Jallow’s wife, Safiatu Bojang-Jallow

As Jallow started narrating to the TRRC how his torturers stuffed a sponge in his mouth while beating and kicking him, he paused for many seconds and bowed down his head, crying. To the counsel in front of him and everybody else watching, it was perhaps a brief breakdown and he’d resume the testimony. But to Jallow, it was a moment to decide whether to continue or to get up and leave.

“At that juncture, I contemplated leaving. I was thinking why I should keep on doing this when my life had already been destroyed. My heart was beating fast. But when I looked at the caliber of people presiding over the TRRC, I decided to stay on and proceed.”

Today thanks to his TRRC appearance, Jallow feels he’s a free man. “For 22 years, I felt there was something very heavy inside my chest. For 22 years I battled pain and suffering. I felt sick. But the opportunity to tell my entire story to the world has taken away the pain and suffering. Now I feel free. I’m relieved.”

Though Jallow is on the journey to heal his wounds of the past, he remains haunted by the memories of Bambadinka.

Bambadinka is forever fresh in my mind. There’s no way anyone who spends even five minutes in Bambadinka can forget the memories of that place. I’ll never be able to shake it off. The horrible smell of the place, the pool of blood on the floor, the sound of the whips landing on my body, the sound of my torturers cursing me as they beat and kicked me, the echoes of my own yelling and crying as I went through the pains of torture, the silence of the outside world while I cried… how can anybody forget,” he explains, with tears now rolling down his cheeks.

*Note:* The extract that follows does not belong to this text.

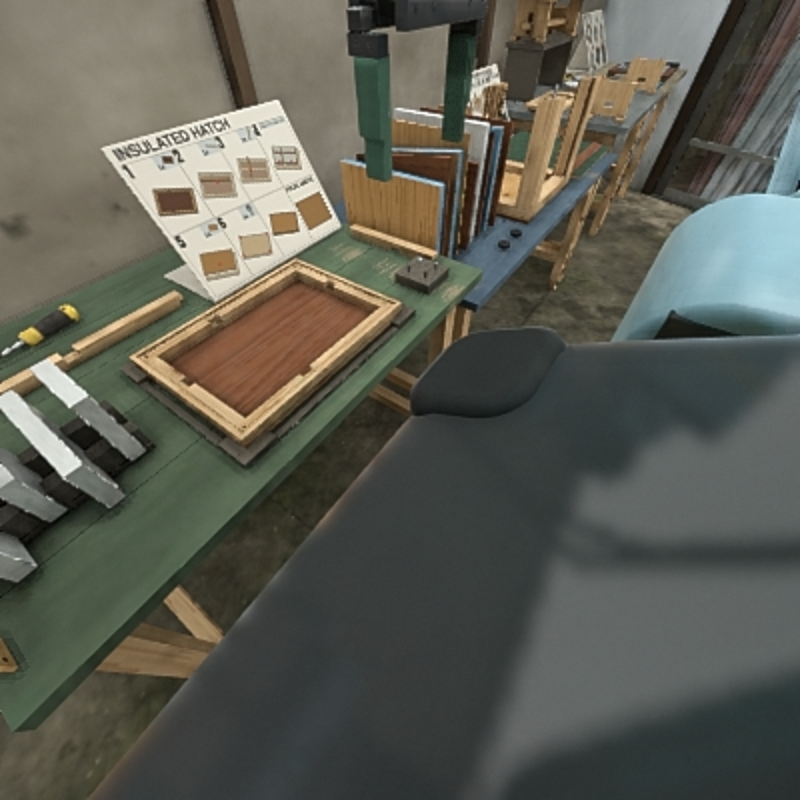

“I avoid going anywhere near the NIA (now SIS) complex in Banjul. Each time I pass by, I remember the horrors. That place remains a big emotional scar in my heart. It should have been shielded off so that we don’t have to go through the pain of seeing it all the time. This would allow us to forget about the atrocities committed against us.”

Batch Samba Jallow

While Jallow is willing to forgive anybody who comes out to confess and seek forgiveness, he’s upset that some of his torturers are still in positions of power while their victims continue to live with the pain of the past. What upsets him the most is that ‘those people might commit the same atrocities against others in the future unless they face justice for their crimes.’

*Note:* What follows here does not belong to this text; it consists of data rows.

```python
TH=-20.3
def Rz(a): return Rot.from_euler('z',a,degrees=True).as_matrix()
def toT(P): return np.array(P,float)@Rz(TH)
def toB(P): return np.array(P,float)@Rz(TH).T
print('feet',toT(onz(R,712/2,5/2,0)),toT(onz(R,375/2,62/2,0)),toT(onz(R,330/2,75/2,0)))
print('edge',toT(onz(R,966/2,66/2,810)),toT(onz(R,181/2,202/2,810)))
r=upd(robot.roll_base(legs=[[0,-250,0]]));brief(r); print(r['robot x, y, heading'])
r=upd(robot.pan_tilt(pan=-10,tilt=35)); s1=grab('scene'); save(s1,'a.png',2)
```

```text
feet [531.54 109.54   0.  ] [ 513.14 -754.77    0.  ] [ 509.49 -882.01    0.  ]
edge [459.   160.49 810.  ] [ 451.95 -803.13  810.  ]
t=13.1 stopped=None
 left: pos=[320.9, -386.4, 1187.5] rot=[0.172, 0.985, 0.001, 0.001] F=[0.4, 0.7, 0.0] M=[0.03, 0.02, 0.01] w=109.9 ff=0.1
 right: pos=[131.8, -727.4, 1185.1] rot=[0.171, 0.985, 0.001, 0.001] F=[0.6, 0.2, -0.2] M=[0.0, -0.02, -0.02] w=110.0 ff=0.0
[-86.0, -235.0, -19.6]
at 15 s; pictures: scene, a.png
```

“We are in a situation in which victims and perpetrators are all out there in the same streets. Sometimes we see each other and there’s nothing more painful than to see your torturer walking around comfortably and happily. It’s painful to see them. We shouldn’t go through that. It’s not normal”.

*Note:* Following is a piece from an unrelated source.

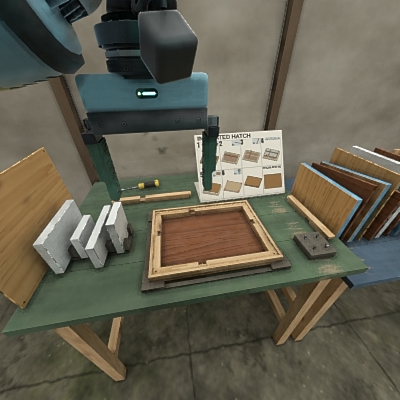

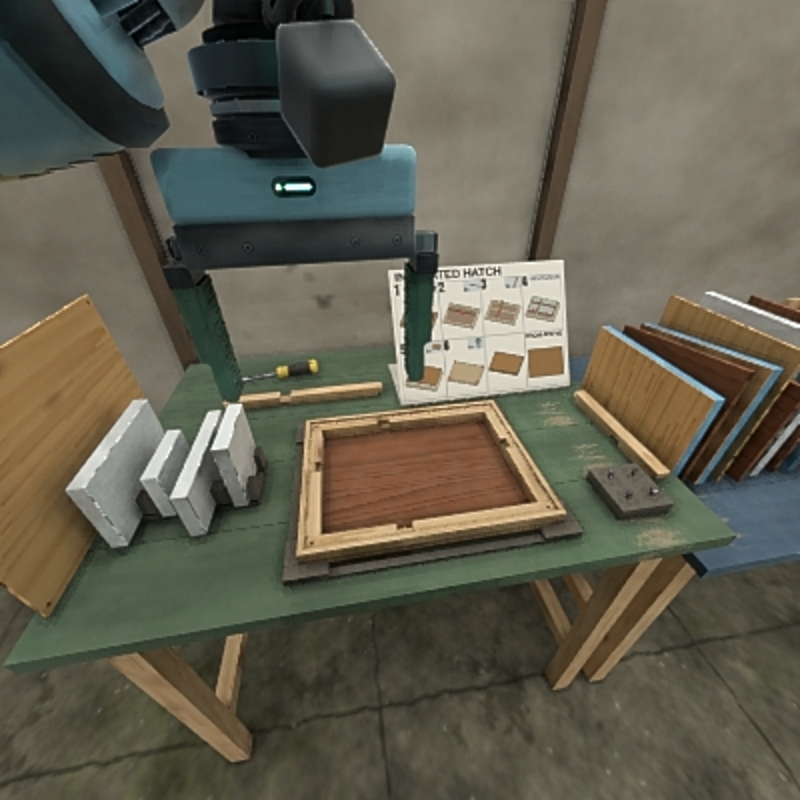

Jallow named Daba Marenah, Musa Kinteh, Foday Barry, Baba Saho and Ebrima Barry as the NIA agents who tortured him. Marenah, who later became NIA Director General, is believed to have been killed following his disappearance in 2006 by the regime. Baba Saho is said to be currently serving as an intelligence attaché at the Gambian Embassy in Guinea. The Chronicle is unable to establish the whereabouts of the rest.